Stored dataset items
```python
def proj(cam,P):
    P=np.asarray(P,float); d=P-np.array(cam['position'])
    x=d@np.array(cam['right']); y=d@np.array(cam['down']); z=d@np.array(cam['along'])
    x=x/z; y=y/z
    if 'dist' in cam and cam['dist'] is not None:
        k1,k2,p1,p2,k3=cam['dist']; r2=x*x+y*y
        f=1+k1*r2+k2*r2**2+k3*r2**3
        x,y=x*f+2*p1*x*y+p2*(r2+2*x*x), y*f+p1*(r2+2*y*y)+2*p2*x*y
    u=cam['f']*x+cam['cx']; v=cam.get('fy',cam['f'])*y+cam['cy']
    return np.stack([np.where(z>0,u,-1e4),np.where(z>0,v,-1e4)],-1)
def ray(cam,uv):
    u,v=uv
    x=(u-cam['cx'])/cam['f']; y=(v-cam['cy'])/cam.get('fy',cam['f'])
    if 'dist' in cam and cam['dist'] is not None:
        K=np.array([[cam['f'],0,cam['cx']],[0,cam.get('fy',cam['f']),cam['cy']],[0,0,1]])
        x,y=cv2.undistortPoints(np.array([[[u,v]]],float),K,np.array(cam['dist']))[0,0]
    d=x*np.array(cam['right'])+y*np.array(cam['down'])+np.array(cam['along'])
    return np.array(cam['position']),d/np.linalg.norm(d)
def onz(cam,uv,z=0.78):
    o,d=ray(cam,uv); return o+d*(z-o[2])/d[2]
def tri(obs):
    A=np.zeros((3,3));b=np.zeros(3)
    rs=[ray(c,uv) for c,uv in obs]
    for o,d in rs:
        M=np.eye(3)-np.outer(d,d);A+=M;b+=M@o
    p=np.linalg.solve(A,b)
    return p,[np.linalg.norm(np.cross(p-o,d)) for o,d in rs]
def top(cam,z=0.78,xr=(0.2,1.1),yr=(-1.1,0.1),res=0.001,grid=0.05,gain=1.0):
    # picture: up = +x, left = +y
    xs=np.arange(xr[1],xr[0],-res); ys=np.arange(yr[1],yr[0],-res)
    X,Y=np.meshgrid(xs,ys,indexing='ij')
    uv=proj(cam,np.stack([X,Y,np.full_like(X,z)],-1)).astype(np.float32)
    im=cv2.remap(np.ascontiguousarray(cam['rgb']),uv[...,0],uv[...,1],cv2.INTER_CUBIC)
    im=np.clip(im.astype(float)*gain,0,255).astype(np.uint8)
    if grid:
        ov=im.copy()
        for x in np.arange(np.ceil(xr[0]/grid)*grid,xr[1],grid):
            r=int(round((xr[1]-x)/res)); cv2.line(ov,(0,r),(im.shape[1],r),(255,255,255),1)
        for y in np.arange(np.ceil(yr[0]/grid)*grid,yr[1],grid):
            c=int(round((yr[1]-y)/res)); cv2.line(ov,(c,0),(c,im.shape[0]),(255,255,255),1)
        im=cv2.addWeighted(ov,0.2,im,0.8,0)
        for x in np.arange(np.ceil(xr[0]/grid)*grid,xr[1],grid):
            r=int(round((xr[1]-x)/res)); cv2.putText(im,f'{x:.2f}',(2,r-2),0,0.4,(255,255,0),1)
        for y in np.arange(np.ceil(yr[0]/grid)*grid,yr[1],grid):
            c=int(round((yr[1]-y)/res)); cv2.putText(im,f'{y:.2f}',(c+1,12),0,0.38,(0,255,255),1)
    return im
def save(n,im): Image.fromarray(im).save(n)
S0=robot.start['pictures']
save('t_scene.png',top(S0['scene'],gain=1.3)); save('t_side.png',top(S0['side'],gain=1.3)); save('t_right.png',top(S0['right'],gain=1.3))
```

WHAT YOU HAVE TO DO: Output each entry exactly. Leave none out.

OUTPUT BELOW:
```python
def proj(cam,P):
    P=np.asarray(P,float); d=P-np.array(cam['position'])
    x=d@np.array(cam['right']); y=d@np.array(cam['down']); z=d@np.array(cam['along'])
    x=x/z; y=y/z
    if 'dist' in cam and cam['dist'] is not None:
        k1,k2,p1,p2,k3=cam['dist']; r2=x*x+y*y
        f=1+k1*r2+k2*r2**2+k3*r2**3
        x,y=x*f+2*p1*x*y+p2*(r2+2*x*x), y*f+p1*(r2+2*y*y)+2*p2*x*y
    u=cam['f']*x+cam['cx']; v=cam.get('fy',cam['f'])*y+cam['cy']
    return np.stack([np.where(z>0,u,-1e4),np.where(z>0,v,-1e4)],-1)
def ray(cam,uv):
    u,v=uv
    x=(u-cam['cx'])/cam['f']; y=(v-cam['cy'])/cam.get('fy',cam['f'])
    if 'dist' in cam and cam['dist'] is not None:
        K=np.array([[cam['f'],0,cam['cx']],[0,cam.get('fy',cam['f']),cam['cy']],[0,0,1]])
        x,y=cv2.undistortPoints(np.array([[[u,v]]],float),K,np.array(cam['dist']))[0,0]
    d=x*np.array(cam['right'])+y*np.array(cam['down'])+np.array(cam['along'])
    return np.array(cam['position']),d/np.linalg.norm(d)
def onz(cam,uv,z=0.78):
    o,d=ray(cam,uv); return o+d*(z-o[2])/d[2]
def tri(obs):
    A=np.zeros((3,3));b=np.zeros(3)
    rs=[ray(c,uv) for c,uv in obs]
    for o,d in rs:
        M=np.eye(3)-np.outer(d,d);A+=M;b+=M@o
    p=np.linalg.solve(A,b)
    return p,[np.linalg.norm(np.cross(p-o,d)) for o,d in rs]
def top(cam,z=0.78,xr=(0.2,1.1),yr=(-1.1,0.1),res=0.001,grid=0.05,gain=1.0):
    # picture: up = +x, left = +y
    xs=np.arange(xr[1],xr[0],-res); ys=np.arange(yr[1],yr[0],-res)
    X,Y=np.meshgrid(xs,ys,indexing='ij')
    uv=proj(cam,np.stack([X,Y,np.full_like(X,z)],-1)).astype(np.float32)
    im=cv2.remap(np.ascontiguousarray(cam['rgb']),uv[...,0],uv[...,1],cv2.INTER_CUBIC)
    im=np.clip(im.astype(float)*gain,0,255).astype(np.uint8)
    if grid:
        ov=im.copy()
        for x in np.arange(np.ceil(xr[0]/grid)*grid,xr[1],grid):
            r=int(round((xr[1]-x)/res)); cv2.line(ov,(0,r),(im.shape[1],r),(255,255,255),1)
        for y in np.arange(np.ceil(yr[0]/grid)*grid,yr[1],grid):
            c=int(round((yr[1]-y)/res)); cv2.line(ov,(c,0),(c,im.shape[0]),(255,255,255),1)
        im=cv2.addWeighted(ov,0.2,im,0.8,0)
        for x in np.arange(np.ceil(xr[0]/grid)*grid,xr[1],grid):
            r=int(round((xr[1]-x)/res)); cv2.putText(im,f'{x:.2f}',(2,r-2),0,0.4,(255,255,0),1)
        for y in np.arange(np.ceil(yr[0]/grid)*grid,yr[1],grid):
            c=int(round((yr[1]-y)/res)); cv2.putText(im,f'{y:.2f}',(c+1,12),0,0.38,(0,255,255),1)
    return im
def save(n,im): Image.fromarray(im).save(n)
S0=robot.start['pictures']
save('t_scene.png',top(S0['scene'],gain=1.3)); save('t_side.png',top(S0['side'],gain=1.3)); save('t_right.png',top(S0['right'],gain=1.3))
```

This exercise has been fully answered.